Luedji, lenta e pausadamente (ao mesmo tempo, imponente), toca no assunto das cidades europeias por onde está passando. E fala de muitas coisas. De um velho dilema, já resolvido, entre o Direito e a Arte, a sua. De como ganhar o Grammy significou um passo mais, numa velha luta – que ela bem representa. De como a compositora antecipou-se à cantora, já na adolescência. De como valoriza uma epistemologia própria de mulheres negras e do Mulherismo Africana. Vida, arte, luta… grandeza.
E, para mim, enfim, conclui com dois fortíssimos recados.
“Eu não acho imprescindível falar de racismo em entrevistas”… Mas leia, para entender bem esse por que (não tire conclusões precipitadas). De forma arrebatadora e espetacular. Tornando-me, eu, Luedjiano, quase da noite pro dia.
Por último, como a vida é ciclo, o que revelou-se Luedji Luna pra mim, abriu-me outras veredas, com suas próprias indicações de artistas que ela admira. Que melhor do que ser bem apresentado a novas artistas, por uma maravilhosa novidade?
Não esqueçam. Vivo fora do Brasil há muitos anos. E confesso que não dou conta desse recado. (Por certo, você que me lê: qual artista maravilhosa ainda me falta conhecer?)
Escuta, Flávio. Abre teu olho. Aproveita o coração aberto. Hoje mais um pouquinho, com a força dessa entrevista. E dessa mulher maravilhosa, Luedji Luna: que a novos olhos se revele.
Quem perder, perdeu.
Aliás: Fora Bolsonaro! Foi ela. E não fui (somente) eu.
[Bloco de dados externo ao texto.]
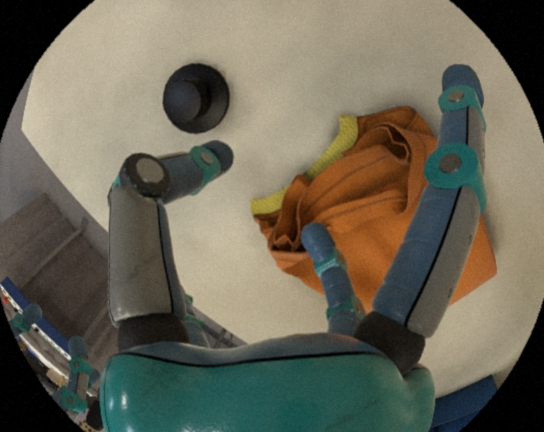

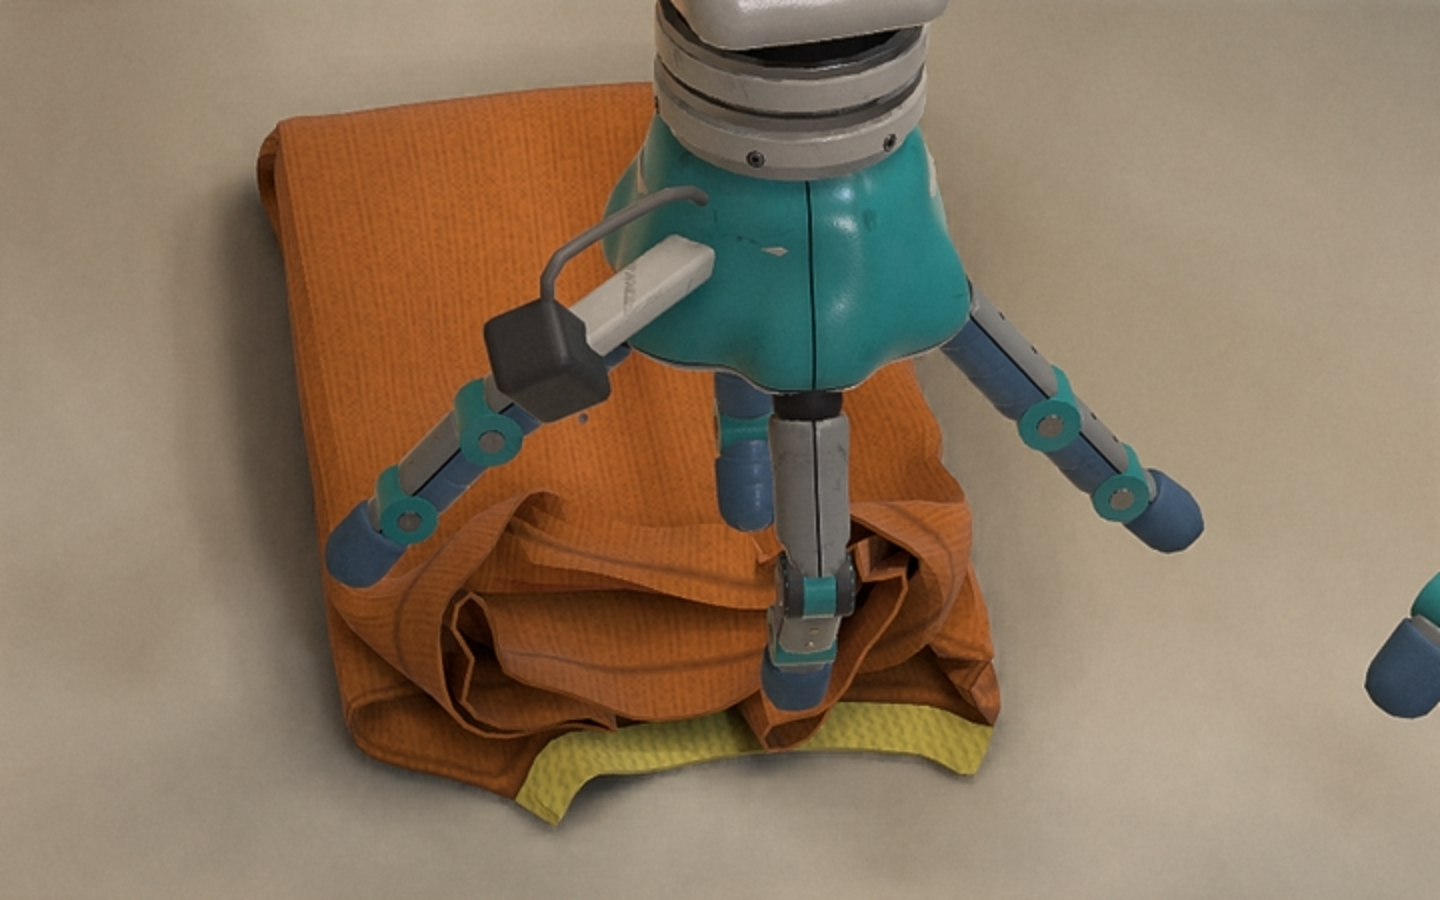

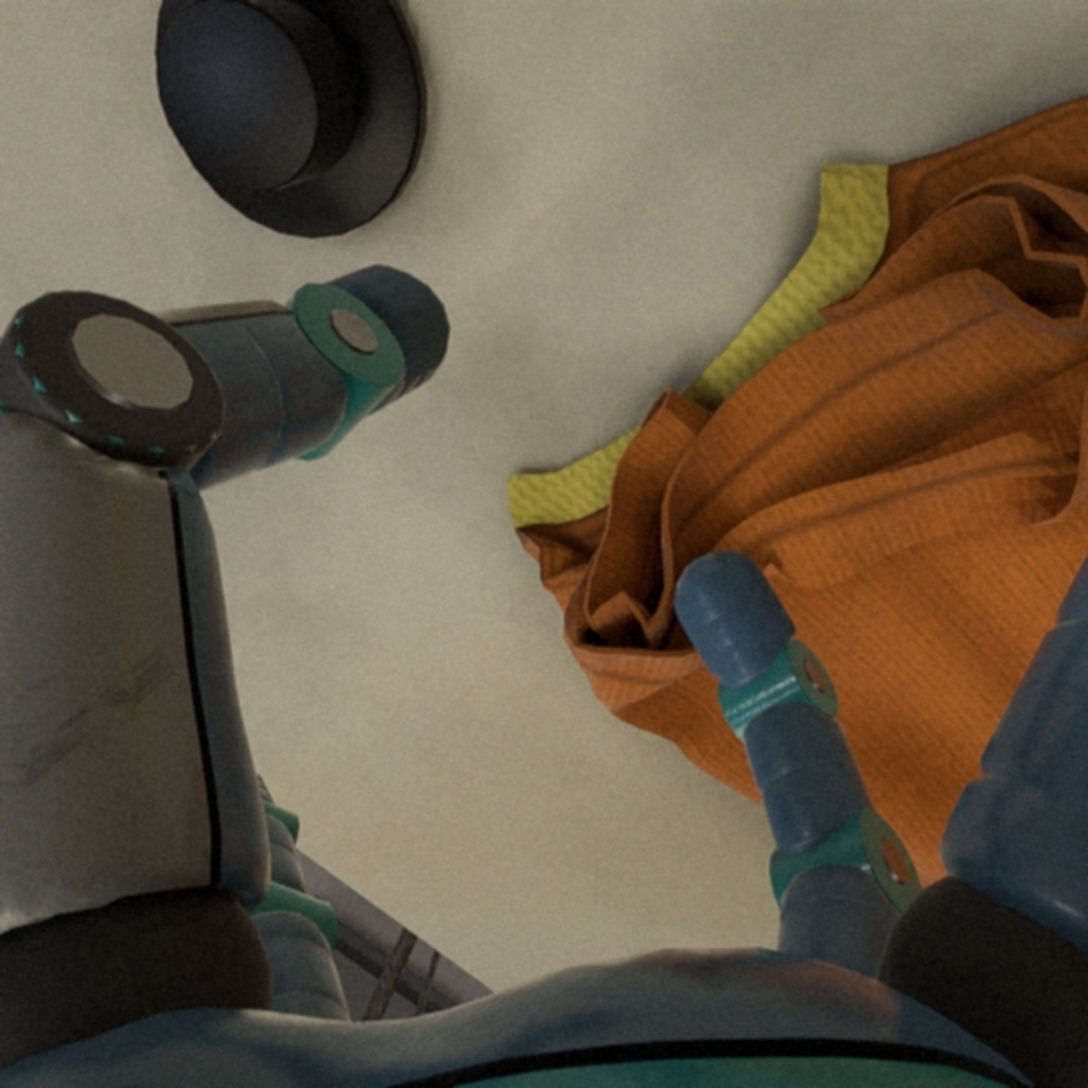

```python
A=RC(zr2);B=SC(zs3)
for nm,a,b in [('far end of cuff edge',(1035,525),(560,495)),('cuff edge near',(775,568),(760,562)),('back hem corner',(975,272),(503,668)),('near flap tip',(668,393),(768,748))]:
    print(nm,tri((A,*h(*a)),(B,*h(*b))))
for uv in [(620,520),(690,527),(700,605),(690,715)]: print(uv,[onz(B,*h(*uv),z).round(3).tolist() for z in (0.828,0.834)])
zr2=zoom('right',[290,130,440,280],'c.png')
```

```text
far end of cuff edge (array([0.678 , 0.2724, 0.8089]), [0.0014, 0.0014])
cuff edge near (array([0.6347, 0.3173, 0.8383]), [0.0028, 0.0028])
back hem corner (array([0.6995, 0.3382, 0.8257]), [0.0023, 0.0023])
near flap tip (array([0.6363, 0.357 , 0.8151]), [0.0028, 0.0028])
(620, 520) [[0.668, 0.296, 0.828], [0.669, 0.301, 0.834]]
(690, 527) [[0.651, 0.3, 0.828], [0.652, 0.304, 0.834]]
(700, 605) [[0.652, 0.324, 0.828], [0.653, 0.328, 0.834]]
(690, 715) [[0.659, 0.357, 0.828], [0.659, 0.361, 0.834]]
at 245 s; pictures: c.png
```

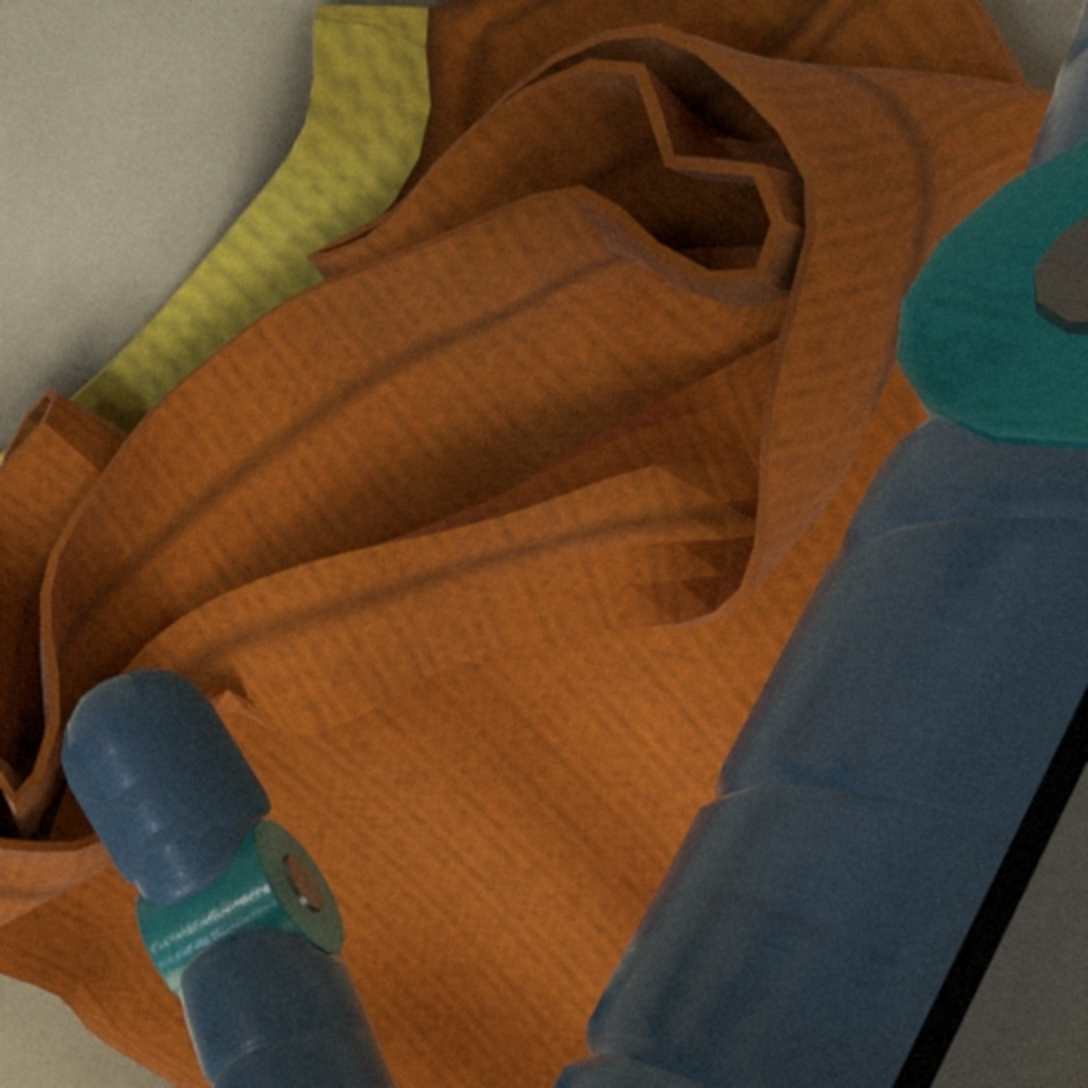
Barcelona, 10 de agosto de 2022.
Flávio Carvalho – Tudo bem, Luedji? Poderíamos começar essa entrevista falando de como tem sido e quais são suas melhores expectativas para estes shows na Europa? É a sua primeira vez por algumas destas cidades, sim? Sei que você já andou por muitos lugares, como Portugal.
Luedji Luna – A expectativa tem sido a melhor. É a minha segunda turnê na Europa, passando por países onde eu não passei na primeira vez. Londres, por exemplo, foi um Feedback muito positivo, além das minhas expectativas (eu gosto muito da cena artística e dos artistas de Londres, além de tudo o que eu adoro conhecer na cidade). Os ingressos esgotados também acabaram caindo sobre as expectativas. Barcelona e a República Tcheca, por exemplo, são lugares que eu nunca havia visitado. Por isso, cada show é tão especial quanto o outro, em cada uma destas cidades e países.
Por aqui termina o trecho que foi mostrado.